Insgesamt wurden 76% der Myokarditis-Fälle als leicht und 22% als mittelschwer beschrieben; ein Fall war mit einem kardiogenen Schock verbunden. Nach einer medianen Nachbeobachtungszeit von 83 Tagen nach Auftreten der Myokarditis wurde ein Patient erneut ins Krankenhaus eingewiesen, und ein Patient starb nach der Entlassung aus unbekannter Ursache.

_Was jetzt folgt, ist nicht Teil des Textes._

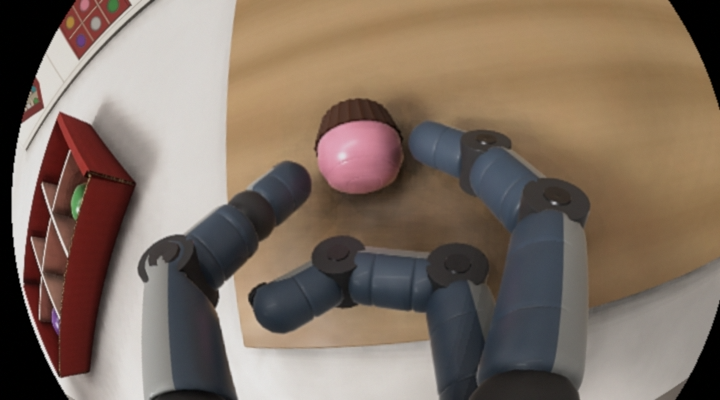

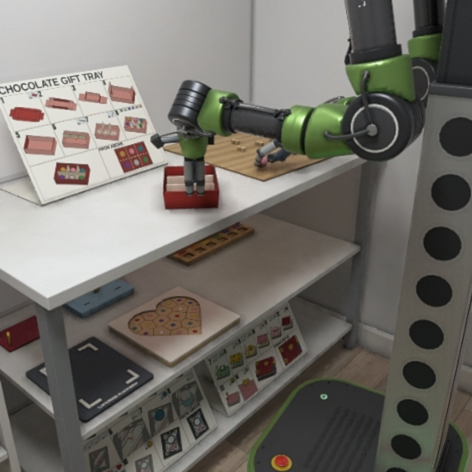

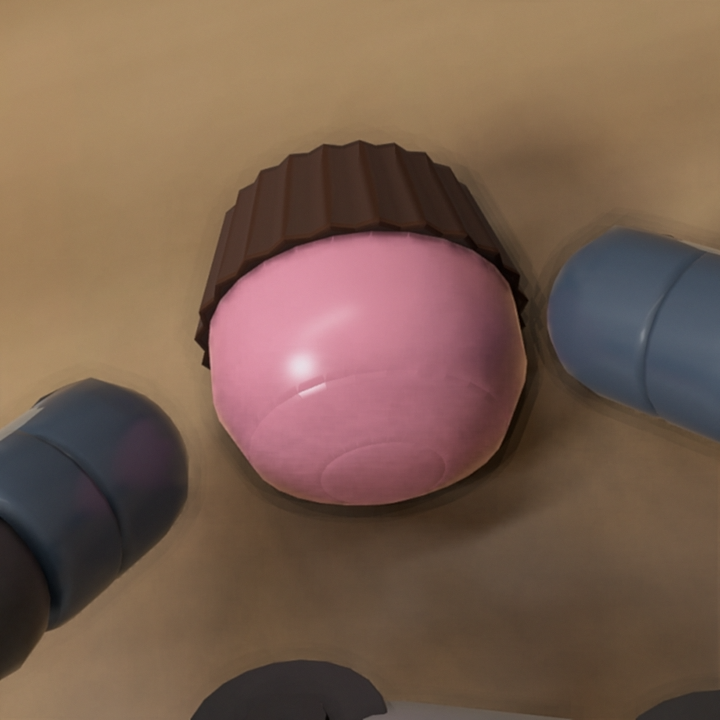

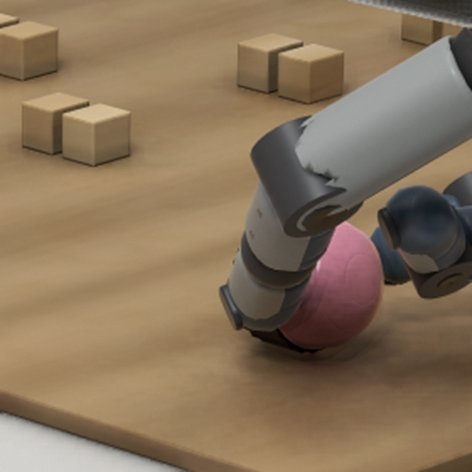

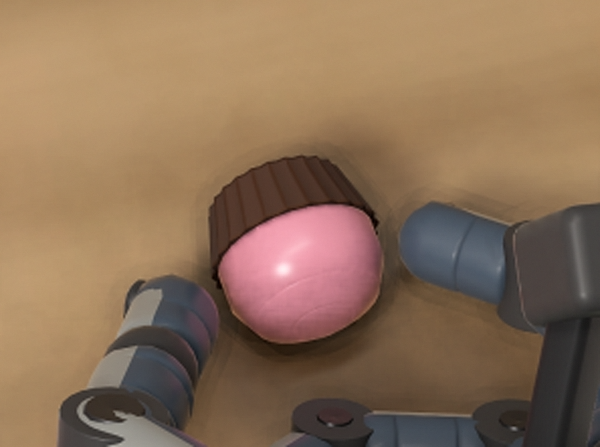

Von 14 Patienten, die bei ihrer stationären Aufnahme eine linksventrikuläre Funktionsstörung in der Echokardiographie aufwiesen, hatten 10 zum Zeitpunkt der Entlassung aus dem Krankenhaus immer noch eine solche Funktionsstörung; 5 unterzogen sich einer weiteren Untersuchung, die schließlich eine normale Herzfunktion ergab.

Limitationen der Studien

In ihrem Editorial geht Caforio auf generelle Probleme retrospektiver Analysen von Myokarditis-Fällen ein.

Laut der Weltgesundheitsorganisation (WHO) und laut mehreren kardiologischen Gesellschaften wird eine Myokarditis als entzündliche Erkrankung des Herzmuskels definiert, mit lymphozytären und monozytären Infiltraten innerhalb des Myokards, mit Myozytendegeneration und mit einer nicht-ischämischen Nekrose. „Diese sogenannten Dallas-Kriterien gelten im Vergleich zu anderen Definitionen als besonders streng“, schreibt Caforio.

Eine definitive Diagnose hänge von etablierten histologischen, immunhistochemischen, immunologischen und molekularen Kriterien ab, einschließlich Ergebnissen des Polymerase-Kettenreaktions-Assays oder der In-situ-Hybridisierung zum Nachweis kardiotroper Viren aus Biopsien, so die Editorialistin weiter.

 
Da Biopsien nicht routinemäßig durchgeführt wurden, können wir nicht beurteilen, ob die Fälle die strengeren Dallas-Kriterien erfüllt hätten. Dr. Alida L. P. Caforio
 

Sie gibt zu bedenken: „Da Biopsien nicht routinemäßig durchgeführt wurden, können wir nicht beurteilen, ob die Fälle die strengeren Dallas-Kriterien erfüllt hätten.“ Auch seien Magnetresonanztomografien zur nicht invasiven Charakterisierung des Myokardgewebes durchgeführt worden, nämlich bei 35% bzw. 28%. Damit habe man zumindest eine ischämische Myokardschädigung ausgeschlossen.

Auch zur möglichen Kausalität macht sich Caforio Gedanken. „Es ist erwähnenswert, dass das Auftreten einer Myokarditis bei geimpften Personen in diesen Studien nicht unbedingt darauf hindeutet, dass der Impfstoff allein die Ursache war, sondern die Wirkung eines Adjuvans widerspiegeln kann“, so ihre Einschätzung.

Vielleicht würden Adjuvantien eine Myokarditis natürlichen Ursprungs aufgrund viraler oder immunologischer Auslöser fördern, reaktivieren oder beschleunigen. Doch das ist bislang nur eine Hypothese.